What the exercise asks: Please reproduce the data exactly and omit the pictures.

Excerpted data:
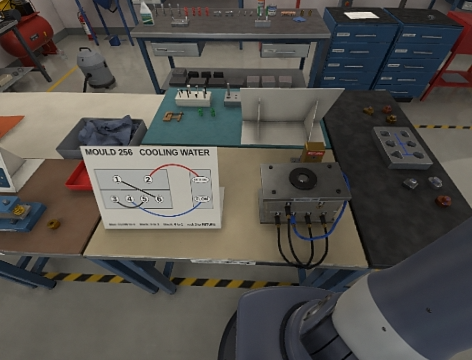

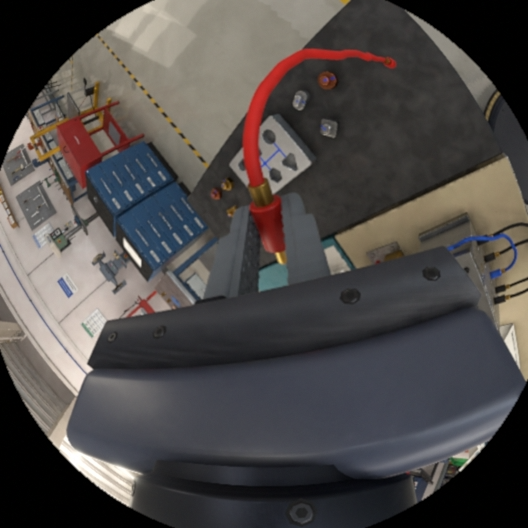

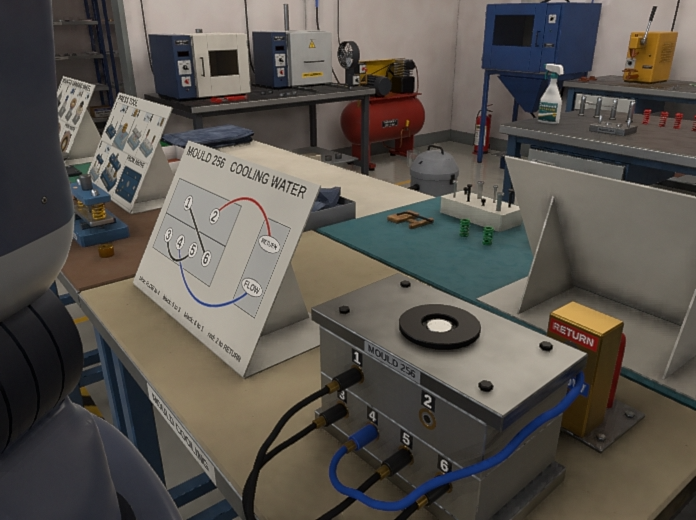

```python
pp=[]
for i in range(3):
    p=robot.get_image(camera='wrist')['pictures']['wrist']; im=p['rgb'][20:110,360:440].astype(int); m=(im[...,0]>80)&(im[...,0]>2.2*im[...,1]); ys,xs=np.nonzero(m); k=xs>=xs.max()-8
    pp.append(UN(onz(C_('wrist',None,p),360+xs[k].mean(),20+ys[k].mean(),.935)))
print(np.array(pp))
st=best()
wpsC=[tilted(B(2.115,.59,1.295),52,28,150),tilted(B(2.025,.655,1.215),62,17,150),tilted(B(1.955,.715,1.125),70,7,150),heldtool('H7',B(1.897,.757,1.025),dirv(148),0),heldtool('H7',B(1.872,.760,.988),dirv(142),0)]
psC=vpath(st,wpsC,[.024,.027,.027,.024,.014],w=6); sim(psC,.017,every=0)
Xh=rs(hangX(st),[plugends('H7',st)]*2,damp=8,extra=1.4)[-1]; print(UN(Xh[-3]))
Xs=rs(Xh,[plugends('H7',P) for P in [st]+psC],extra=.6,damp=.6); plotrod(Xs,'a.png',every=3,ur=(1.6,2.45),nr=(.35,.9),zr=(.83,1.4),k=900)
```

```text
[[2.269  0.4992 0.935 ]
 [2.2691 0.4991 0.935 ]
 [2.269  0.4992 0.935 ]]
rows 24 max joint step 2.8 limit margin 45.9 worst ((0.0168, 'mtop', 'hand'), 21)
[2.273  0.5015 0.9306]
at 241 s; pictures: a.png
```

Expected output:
```python
pp=[]
for i in range(3):
    p=robot.get_image(camera='wrist')['pictures']['wrist']; im=p['rgb'][20:110,360:440].astype(int); m=(im[...,0]>80)&(im[...,0]>2.2*im[...,1]); ys,xs=np.nonzero(m); k=xs>=xs.max()-8
    pp.append(UN(onz(C_('wrist',None,p),360+xs[k].mean(),20+ys[k].mean(),.935)))
print(np.array(pp))
st=best()
wpsC=[tilted(B(2.115,.59,1.295),52,28,150),tilted(B(2.025,.655,1.215),62,17,150),tilted(B(1.955,.715,1.125),70,7,150),heldtool('H7',B(1.897,.757,1.025),dirv(148),0),heldtool('H7',B(1.872,.760,.988),dirv(142),0)]
psC=vpath(st,wpsC,[.024,.027,.027,.024,.014],w=6); sim(psC,.017,every=0)
Xh=rs(hangX(st),[plugends('H7',st)]*2,damp=8,extra=1.4)[-1]; print(UN(Xh[-3]))
Xs=rs(Xh,[plugends('H7',P) for P in [st]+psC],extra=.6,damp=.6); plotrod(Xs,'a.png',every=3,ur=(1.6,2.45),nr=(.35,.9),zr=(.83,1.4),k=900)
```

```text
[[2.269  0.4992 0.935 ]
 [2.2691 0.4991 0.935 ]
 [2.269  0.4992 0.935 ]]
rows 24 max joint step 2.8 limit margin 45.9 worst ((0.0168, 'mtop', 'hand'), 21)
[2.273  0.5015 0.9306]
at 241 s; pictures: a.png
```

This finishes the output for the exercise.